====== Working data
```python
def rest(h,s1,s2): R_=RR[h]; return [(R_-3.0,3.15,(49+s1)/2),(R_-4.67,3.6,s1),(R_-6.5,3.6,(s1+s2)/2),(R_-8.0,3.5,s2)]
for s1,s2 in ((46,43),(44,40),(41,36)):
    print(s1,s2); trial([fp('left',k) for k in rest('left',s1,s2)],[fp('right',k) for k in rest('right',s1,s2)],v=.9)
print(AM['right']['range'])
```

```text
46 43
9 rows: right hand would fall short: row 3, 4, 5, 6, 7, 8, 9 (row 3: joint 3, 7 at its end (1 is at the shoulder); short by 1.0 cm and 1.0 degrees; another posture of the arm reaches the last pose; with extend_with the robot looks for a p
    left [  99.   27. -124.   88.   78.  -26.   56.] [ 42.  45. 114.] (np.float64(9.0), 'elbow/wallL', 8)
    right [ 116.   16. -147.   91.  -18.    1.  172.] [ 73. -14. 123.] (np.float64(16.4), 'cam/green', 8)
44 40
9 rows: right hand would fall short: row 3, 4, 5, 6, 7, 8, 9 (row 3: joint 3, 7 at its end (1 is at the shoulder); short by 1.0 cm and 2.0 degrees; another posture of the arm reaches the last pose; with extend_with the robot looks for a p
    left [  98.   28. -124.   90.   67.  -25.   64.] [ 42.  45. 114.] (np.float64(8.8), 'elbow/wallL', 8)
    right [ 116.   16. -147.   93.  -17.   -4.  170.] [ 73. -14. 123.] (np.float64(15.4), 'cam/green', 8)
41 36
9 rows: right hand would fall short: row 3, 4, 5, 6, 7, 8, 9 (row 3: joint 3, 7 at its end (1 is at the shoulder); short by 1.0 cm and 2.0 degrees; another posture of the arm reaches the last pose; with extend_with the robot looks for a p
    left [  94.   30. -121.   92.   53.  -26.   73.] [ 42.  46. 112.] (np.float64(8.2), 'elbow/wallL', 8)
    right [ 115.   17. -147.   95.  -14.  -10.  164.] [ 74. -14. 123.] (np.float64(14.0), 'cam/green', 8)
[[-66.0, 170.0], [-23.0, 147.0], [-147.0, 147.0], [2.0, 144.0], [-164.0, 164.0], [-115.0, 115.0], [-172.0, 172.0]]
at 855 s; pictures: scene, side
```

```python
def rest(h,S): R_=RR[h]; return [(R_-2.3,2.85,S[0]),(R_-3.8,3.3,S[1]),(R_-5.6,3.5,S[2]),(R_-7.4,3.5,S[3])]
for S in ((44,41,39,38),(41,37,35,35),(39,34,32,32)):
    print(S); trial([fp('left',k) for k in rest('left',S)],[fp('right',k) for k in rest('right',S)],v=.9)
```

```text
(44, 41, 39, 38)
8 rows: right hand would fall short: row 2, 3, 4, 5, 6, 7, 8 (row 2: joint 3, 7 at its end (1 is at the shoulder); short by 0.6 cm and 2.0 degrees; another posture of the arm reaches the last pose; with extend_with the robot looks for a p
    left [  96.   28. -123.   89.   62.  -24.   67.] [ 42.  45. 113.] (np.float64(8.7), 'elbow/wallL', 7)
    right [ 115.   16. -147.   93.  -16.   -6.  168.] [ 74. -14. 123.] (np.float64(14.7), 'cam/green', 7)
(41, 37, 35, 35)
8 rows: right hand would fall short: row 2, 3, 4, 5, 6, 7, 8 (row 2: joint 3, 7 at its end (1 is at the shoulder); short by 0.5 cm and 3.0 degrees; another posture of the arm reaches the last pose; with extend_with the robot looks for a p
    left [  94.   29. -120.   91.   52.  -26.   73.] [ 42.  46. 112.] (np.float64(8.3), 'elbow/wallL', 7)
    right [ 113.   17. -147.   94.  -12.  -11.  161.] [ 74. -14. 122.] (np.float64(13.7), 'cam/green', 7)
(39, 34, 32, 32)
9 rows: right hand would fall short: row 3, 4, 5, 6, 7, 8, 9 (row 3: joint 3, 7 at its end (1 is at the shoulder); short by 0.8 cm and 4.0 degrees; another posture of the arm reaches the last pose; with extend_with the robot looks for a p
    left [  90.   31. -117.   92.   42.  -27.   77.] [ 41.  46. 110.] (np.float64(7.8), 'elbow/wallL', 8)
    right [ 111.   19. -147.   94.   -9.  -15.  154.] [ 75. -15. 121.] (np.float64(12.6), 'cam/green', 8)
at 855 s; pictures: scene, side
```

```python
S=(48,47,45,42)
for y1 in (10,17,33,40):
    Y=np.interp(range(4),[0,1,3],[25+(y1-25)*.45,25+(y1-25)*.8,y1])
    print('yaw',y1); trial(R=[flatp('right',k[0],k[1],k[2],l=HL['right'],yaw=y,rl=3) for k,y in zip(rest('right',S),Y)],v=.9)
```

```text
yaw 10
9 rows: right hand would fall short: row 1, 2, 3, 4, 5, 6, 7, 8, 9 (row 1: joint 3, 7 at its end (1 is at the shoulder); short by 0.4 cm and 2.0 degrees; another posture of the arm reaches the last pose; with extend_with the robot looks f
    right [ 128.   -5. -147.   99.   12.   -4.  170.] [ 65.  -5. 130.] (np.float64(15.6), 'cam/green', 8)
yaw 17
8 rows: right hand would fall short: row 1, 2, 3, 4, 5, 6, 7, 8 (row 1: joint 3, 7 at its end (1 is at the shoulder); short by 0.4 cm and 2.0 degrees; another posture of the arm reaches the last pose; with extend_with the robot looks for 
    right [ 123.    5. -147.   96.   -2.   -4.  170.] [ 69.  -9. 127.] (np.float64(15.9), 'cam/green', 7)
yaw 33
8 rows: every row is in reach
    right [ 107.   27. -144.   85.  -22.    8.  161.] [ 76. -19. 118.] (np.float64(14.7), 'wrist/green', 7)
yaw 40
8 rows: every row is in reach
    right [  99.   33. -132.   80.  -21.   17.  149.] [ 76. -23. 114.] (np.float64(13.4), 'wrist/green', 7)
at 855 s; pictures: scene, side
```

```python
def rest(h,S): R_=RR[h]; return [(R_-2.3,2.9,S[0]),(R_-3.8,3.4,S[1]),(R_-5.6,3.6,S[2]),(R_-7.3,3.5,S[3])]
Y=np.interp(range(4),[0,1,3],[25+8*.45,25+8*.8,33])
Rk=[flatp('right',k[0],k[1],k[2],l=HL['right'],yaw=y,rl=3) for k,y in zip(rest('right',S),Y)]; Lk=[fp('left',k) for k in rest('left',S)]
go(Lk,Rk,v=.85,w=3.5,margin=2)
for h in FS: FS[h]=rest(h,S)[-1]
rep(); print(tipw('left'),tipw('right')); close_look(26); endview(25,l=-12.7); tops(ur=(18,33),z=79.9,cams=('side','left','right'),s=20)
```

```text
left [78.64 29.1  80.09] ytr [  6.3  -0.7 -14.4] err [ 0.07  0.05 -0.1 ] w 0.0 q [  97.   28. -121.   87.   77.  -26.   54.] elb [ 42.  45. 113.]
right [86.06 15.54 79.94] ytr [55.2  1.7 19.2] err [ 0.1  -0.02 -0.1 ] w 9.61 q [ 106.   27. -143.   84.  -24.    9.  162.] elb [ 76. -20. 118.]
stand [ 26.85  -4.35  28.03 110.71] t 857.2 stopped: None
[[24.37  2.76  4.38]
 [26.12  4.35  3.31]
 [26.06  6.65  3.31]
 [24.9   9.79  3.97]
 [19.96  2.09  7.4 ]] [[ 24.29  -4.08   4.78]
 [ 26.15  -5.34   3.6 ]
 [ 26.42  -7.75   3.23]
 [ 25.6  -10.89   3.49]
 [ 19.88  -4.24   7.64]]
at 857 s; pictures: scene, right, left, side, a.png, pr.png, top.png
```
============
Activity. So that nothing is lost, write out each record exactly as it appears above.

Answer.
```python
def rest(h,s1,s2): R_=RR[h]; return [(R_-3.0,3.15,(49+s1)/2),(R_-4.67,3.6,s1),(R_-6.5,3.6,(s1+s2)/2),(R_-8.0,3.5,s2)]
for s1,s2 in ((46,43),(44,40),(41,36)):
    print(s1,s2); trial([fp('left',k) for k in rest('left',s1,s2)],[fp('right',k) for k in rest('right',s1,s2)],v=.9)
print(AM['right']['range'])
```

```text
46 43
9 rows: right hand would fall short: row 3, 4, 5, 6, 7, 8, 9 (row 3: joint 3, 7 at its end (1 is at the shoulder); short by 1.0 cm and 1.0 degrees; another posture of the arm reaches the last pose; with extend_with the robot looks for a p
    left [  99.   27. -124.   88.   78.  -26.   56.] [ 42.  45. 114.] (np.float64(9.0), 'elbow/wallL', 8)
    right [ 116.   16. -147.   91.  -18.    1.  172.] [ 73. -14. 123.] (np.float64(16.4), 'cam/green', 8)
44 40
9 rows: right hand would fall short: row 3, 4, 5, 6, 7, 8, 9 (row 3: joint 3, 7 at its end (1 is at the shoulder); short by 1.0 cm and 2.0 degrees; another posture of the arm reaches the last pose; with extend_with the robot looks for a p
    left [  98.   28. -124.   90.   67.  -25.   64.] [ 42.  45. 114.] (np.float64(8.8), 'elbow/wallL', 8)
    right [ 116.   16. -147.   93.  -17.   -4.  170.] [ 73. -14. 123.] (np.float64(15.4), 'cam/green', 8)
41 36
9 rows: right hand would fall short: row 3, 4, 5, 6, 7, 8, 9 (row 3: joint 3, 7 at its end (1 is at the shoulder); short by 1.0 cm and 2.0 degrees; another posture of the arm reaches the last pose; with extend_with the robot looks for a p
    left [  94.   30. -121.   92.   53.  -26.   73.] [ 42.  46. 112.] (np.float64(8.2), 'elbow/wallL', 8)
    right [ 115.   17. -147.   95.  -14.  -10.  164.] [ 74. -14. 123.] (np.float64(14.0), 'cam/green', 8)
[[-66.0, 170.0], [-23.0, 147.0], [-147.0, 147.0], [2.0, 144.0], [-164.0, 164.0], [-115.0, 115.0], [-172.0, 172.0]]
at 855 s; pictures: scene, side
```

```python
def rest(h,S): R_=RR[h]; return [(R_-2.3,2.85,S[0]),(R_-3.8,3.3,S[1]),(R_-5.6,3.5,S[2]),(R_-7.4,3.5,S[3])]
for S in ((44,41,39,38),(41,37,35,35),(39,34,32,32)):
    print(S); trial([fp('left',k) for k in rest('left',S)],[fp('right',k) for k in rest('right',S)],v=.9)
```

```text
(44, 41, 39, 38)
8 rows: right hand would fall short: row 2, 3, 4, 5, 6, 7, 8 (row 2: joint 3, 7 at its end (1 is at the shoulder); short by 0.6 cm and 2.0 degrees; another posture of the arm reaches the last pose; with extend_with the robot looks for a p
    left [  96.   28. -123.   89.   62.  -24.   67.] [ 42.  45. 113.] (np.float64(8.7), 'elbow/wallL', 7)
    right [ 115.   16. -147.   93.  -16.   -6.  168.] [ 74. -14. 123.] (np.float64(14.7), 'cam/green', 7)
(41, 37, 35, 35)
8 rows: right hand would fall short: row 2, 3, 4, 5, 6, 7, 8 (row 2: joint 3, 7 at its end (1 is at the shoulder); short by 0.5 cm and 3.0 degrees; another posture of the arm reaches the last pose; with extend_with the robot looks for a p
    left [  94.   29. -120.   91.   52.  -26.   73.] [ 42.  46. 112.] (np.float64(8.3), 'elbow/wallL', 7)
    right [ 113.   17. -147.   94.  -12.  -11.  161.] [ 74. -14. 122.] (np.float64(13.7), 'cam/green', 7)
(39, 34, 32, 32)
9 rows: right hand would fall short: row 3, 4, 5, 6, 7, 8, 9 (row 3: joint 3, 7 at its end (1 is at the shoulder); short by 0.8 cm and 4.0 degrees; another posture of the arm reaches the last pose; with extend_with the robot looks for a p
    left [  90.   31. -117.   92.   42.  -27.   77.] [ 41.  46. 110.] (np.float64(7.8), 'elbow/wallL', 8)
    right [ 111.   19. -147.   94.   -9.  -15.  154.] [ 75. -15. 121.] (np.float64(12.6), 'cam/green', 8)
at 855 s; pictures: scene, side
```

```python
S=(48,47,45,42)
for y1 in (10,17,33,40):
    Y=np.interp(range(4),[0,1,3],[25+(y1-25)*.45,25+(y1-25)*.8,y1])
    print('yaw',y1); trial(R=[flatp('right',k[0],k[1],k[2],l=HL['right'],yaw=y,rl=3) for k,y in zip(rest('right',S),Y)],v=.9)
```

```text
yaw 10
9 rows: right hand would fall short: row 1, 2, 3, 4, 5, 6, 7, 8, 9 (row 1: joint 3, 7 at its end (1 is at the shoulder); short by 0.4 cm and 2.0 degrees; another posture of the arm reaches the last pose; with extend_with the robot looks f
    right [ 128.   -5. -147.   99.   12.   -4.  170.] [ 65.  -5. 130.] (np.float64(15.6), 'cam/green', 8)
yaw 17
8 rows: right hand would fall short: row 1, 2, 3, 4, 5, 6, 7, 8 (row 1: joint 3, 7 at its end (1 is at the shoulder); short by 0.4 cm and 2.0 degrees; another posture of the arm reaches the last pose; with extend_with the robot looks for 
    right [ 123.    5. -147.   96.   -2.   -4.  170.] [ 69.  -9. 127.] (np.float64(15.9), 'cam/green', 7)
yaw 33
8 rows: every row is in reach
    right [ 107.   27. -144.   85.  -22.    8.  161.] [ 76. -19. 118.] (np.float64(14.7), 'wrist/green', 7)
yaw 40
8 rows: every row is in reach
    right [  99.   33. -132.   80.  -21.   17.  149.] [ 76. -23. 114.] (np.float64(13.4), 'wrist/green', 7)
at 855 s; pictures: scene, side
```

```python
def rest(h,S): R_=RR[h]; return [(R_-2.3,2.9,S[0]),(R_-3.8,3.4,S[1]),(R_-5.6,3.6,S[2]),(R_-7.3,3.5,S[3])]
Y=np.interp(range(4),[0,1,3],[25+8*.45,25+8*.8,33])
Rk=[flatp('right',k[0],k[1],k[2],l=HL['right'],yaw=y,rl=3) for k,y in zip(rest('right',S),Y)]; Lk=[fp('left',k) for k in rest('left',S)]
go(Lk,Rk,v=.85,w=3.5,margin=2)
for h in FS: FS[h]=rest(h,S)[-1]
rep(); print(tipw('left'),tipw('right')); close_look(26); endview(25,l=-12.7); tops(ur=(18,33),z=79.9,cams=('side','left','right'),s=20)
```

```text
left [78.64 29.1  80.09] ytr [  6.3  -0.7 -14.4] err [ 0.07  0.05 -0.1 ] w 0.0 q [  97.   28. -121.   87.   77.  -26.   54.] elb [ 42.  45. 113.]
right [86.06 15.54 79.94] ytr [55.2  1.7 19.2] err [ 0.1  -0.02 -0.1 ] w 9.61 q [ 106.   27. -143.   84.  -24.    9.  162.] elb [ 76. -20. 118.]
stand [ 26.85  -4.35  28.03 110.71] t 857.2 stopped: None
[[24.37  2.76  4.38]
 [26.12  4.35  3.31]
 [26.06  6.65  3.31]
 [24.9   9.79  3.97]
 [19.96  2.09  7.4 ]] [[ 24.29  -4.08   4.78]
 [ 26.15  -5.34   3.6 ]
 [ 26.42  -7.75   3.23]
 [ 25.6  -10.89   3.49]
 [ 19.88  -4.24   7.64]]
at 857 s; pictures: scene, right, left, side, a.png, pr.png, top.png
```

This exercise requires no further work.